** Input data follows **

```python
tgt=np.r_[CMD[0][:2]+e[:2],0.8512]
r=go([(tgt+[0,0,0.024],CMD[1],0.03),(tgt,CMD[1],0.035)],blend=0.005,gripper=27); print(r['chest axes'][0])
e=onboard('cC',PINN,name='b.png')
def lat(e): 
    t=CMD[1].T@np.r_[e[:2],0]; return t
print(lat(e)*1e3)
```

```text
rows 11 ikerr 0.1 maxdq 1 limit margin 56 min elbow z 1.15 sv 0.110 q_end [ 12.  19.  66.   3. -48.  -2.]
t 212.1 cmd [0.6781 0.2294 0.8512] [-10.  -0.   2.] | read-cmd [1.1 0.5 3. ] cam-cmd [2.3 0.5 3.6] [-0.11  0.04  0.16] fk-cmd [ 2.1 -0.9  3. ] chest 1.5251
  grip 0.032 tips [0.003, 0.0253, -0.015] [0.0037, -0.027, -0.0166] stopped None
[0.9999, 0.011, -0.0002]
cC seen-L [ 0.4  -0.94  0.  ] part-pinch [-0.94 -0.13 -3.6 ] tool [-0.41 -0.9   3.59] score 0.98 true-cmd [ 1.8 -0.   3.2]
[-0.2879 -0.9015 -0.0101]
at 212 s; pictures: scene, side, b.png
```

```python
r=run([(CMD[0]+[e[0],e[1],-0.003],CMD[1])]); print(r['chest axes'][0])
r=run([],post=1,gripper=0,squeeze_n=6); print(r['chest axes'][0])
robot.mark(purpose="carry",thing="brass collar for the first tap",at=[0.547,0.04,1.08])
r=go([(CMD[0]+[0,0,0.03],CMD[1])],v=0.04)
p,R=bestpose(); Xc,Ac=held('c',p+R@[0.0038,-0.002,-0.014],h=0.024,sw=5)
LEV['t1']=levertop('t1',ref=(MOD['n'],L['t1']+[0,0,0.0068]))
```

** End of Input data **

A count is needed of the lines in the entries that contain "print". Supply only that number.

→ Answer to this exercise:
4